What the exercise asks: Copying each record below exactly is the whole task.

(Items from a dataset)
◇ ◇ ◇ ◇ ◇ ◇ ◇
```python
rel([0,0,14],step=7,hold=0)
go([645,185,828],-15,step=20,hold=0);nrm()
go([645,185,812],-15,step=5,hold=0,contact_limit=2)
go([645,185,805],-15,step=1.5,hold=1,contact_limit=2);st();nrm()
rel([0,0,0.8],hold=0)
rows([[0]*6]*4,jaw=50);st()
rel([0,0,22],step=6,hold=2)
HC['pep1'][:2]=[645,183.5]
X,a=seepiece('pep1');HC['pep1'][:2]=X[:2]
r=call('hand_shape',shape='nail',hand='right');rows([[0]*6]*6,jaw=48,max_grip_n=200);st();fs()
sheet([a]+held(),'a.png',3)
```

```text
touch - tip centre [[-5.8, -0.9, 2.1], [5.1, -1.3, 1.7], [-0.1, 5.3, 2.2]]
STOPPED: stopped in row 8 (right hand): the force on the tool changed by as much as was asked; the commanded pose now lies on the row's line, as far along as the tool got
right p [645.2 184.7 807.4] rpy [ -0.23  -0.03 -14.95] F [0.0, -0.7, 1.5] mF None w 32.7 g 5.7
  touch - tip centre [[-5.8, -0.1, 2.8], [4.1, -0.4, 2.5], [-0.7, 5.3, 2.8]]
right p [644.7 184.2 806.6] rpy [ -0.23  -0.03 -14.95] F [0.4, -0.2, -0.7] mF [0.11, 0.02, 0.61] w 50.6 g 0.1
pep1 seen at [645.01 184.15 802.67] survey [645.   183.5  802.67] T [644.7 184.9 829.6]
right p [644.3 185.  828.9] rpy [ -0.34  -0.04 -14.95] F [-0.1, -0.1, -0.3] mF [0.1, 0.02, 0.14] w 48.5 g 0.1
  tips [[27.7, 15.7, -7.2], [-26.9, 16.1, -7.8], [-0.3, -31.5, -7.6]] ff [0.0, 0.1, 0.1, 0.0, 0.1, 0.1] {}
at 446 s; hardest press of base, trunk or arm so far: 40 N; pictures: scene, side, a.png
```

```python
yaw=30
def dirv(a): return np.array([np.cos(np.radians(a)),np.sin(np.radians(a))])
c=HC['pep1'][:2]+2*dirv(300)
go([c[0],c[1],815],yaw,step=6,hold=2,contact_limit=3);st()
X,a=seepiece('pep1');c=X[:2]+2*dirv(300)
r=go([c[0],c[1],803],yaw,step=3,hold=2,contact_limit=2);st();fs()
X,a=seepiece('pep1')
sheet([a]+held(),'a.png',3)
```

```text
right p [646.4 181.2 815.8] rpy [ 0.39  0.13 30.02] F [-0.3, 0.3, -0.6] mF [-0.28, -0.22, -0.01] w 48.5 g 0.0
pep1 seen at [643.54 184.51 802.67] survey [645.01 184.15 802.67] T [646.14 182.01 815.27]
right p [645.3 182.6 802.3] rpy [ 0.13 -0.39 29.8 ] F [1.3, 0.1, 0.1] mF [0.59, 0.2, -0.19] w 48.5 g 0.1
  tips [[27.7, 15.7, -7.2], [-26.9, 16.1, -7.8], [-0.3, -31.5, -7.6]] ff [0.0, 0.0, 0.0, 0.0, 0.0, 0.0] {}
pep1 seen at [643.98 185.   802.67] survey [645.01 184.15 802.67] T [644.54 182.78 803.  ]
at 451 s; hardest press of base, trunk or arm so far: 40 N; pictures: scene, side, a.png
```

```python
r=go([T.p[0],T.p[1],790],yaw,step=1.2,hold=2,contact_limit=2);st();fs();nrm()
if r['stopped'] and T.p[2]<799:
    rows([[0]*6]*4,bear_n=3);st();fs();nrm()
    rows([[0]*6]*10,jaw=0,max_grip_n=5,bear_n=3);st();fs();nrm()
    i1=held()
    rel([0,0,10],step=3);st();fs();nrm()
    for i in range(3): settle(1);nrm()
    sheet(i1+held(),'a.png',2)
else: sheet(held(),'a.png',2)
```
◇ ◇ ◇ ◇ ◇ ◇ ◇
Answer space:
```python
rel([0,0,14],step=7,hold=0)
go([645,185,828],-15,step=20,hold=0);nrm()
go([645,185,812],-15,step=5,hold=0,contact_limit=2)
go([645,185,805],-15,step=1.5,hold=1,contact_limit=2);st();nrm()
rel([0,0,0.8],hold=0)
rows([[0]*6]*4,jaw=50);st()
rel([0,0,22],step=6,hold=2)
HC['pep1'][:2]=[645,183.5]
X,a=seepiece('pep1');HC['pep1'][:2]=X[:2]
r=call('hand_shape',shape='nail',hand='right');rows([[0]*6]*6,jaw=48,max_grip_n=200);st();fs()
sheet([a]+held(),'a.png',3)
```

```text
touch - tip centre [[-5.8, -0.9, 2.1], [5.1, -1.3, 1.7], [-0.1, 5.3, 2.2]]
STOPPED: stopped in row 8 (right hand): the force on the tool changed by as much as was asked; the commanded pose now lies on the row's line, as far along as the tool got
right p [645.2 184.7 807.4] rpy [ -0.23  -0.03 -14.95] F [0.0, -0.7, 1.5] mF None w 32.7 g 5.7
  touch - tip centre [[-5.8, -0.1, 2.8], [4.1, -0.4, 2.5], [-0.7, 5.3, 2.8]]
right p [644.7 184.2 806.6] rpy [ -0.23  -0.03 -14.95] F [0.4, -0.2, -0.7] mF [0.11, 0.02, 0.61] w 50.6 g 0.1
pep1 seen at [645.01 184.15 802.67] survey [645.   183.5  802.67] T [644.7 184.9 829.6]
right p [644.3 185.  828.9] rpy [ -0.34  -0.04 -14.95] F [-0.1, -0.1, -0.3] mF [0.1, 0.02, 0.14] w 48.5 g 0.1
  tips [[27.7, 15.7, -7.2], [-26.9, 16.1, -7.8], [-0.3, -31.5, -7.6]] ff [0.0, 0.1, 0.1, 0.0, 0.1, 0.1] {}
at 446 s; hardest press of base, trunk or arm so far: 40 N; pictures: scene, side, a.png
```

```python
yaw=30
def dirv(a): return np.array([np.cos(np.radians(a)),np.sin(np.radians(a))])
c=HC['pep1'][:2]+2*dirv(300)
go([c[0],c[1],815],yaw,step=6,hold=2,contact_limit=3);st()
X,a=seepiece('pep1');c=X[:2]+2*dirv(300)
r=go([c[0],c[1],803],yaw,step=3,hold=2,contact_limit=2);st();fs()
X,a=seepiece('pep1')
sheet([a]+held(),'a.png',3)
```

```text
right p [646.4 181.2 815.8] rpy [ 0.39  0.13 30.02] F [-0.3, 0.3, -0.6] mF [-0.28, -0.22, -0.01] w 48.5 g 0.0
pep1 seen at [643.54 184.51 802.67] survey [645.01 184.15 802.67] T [646.14 182.01 815.27]
right p [645.3 182.6 802.3] rpy [ 0.13 -0.39 29.8 ] F [1.3, 0.1, 0.1] mF [0.59, 0.2, -0.19] w 48.5 g 0.1
  tips [[27.7, 15.7, -7.2], [-26.9, 16.1, -7.8], [-0.3, -31.5, -7.6]] ff [0.0, 0.0, 0.0, 0.0, 0.0, 0.0] {}
pep1 seen at [643.98 185.   802.67] survey [645.01 184.15 802.67] T [644.54 182.78 803.  ]
at 451 s; hardest press of base, trunk or arm so far: 40 N; pictures: scene, side, a.png
```

```python
r=go([T.p[0],T.p[1],790],yaw,step=1.2,hold=2,contact_limit=2);st();fs();nrm()
if r['stopped'] and T.p[2]<799:
    rows([[0]*6]*4,bear_n=3);st();fs();nrm()
    rows([[0]*6]*10,jaw=0,max_grip_n=5,bear_n=3);st();fs();nrm()
    i1=held()
    rel([0,0,10],step=3);st();fs();nrm()
    for i in range(3): settle(1);nrm()
    sheet(i1+held(),'a.png',2)
else: sheet(held(),'a.png',2)
```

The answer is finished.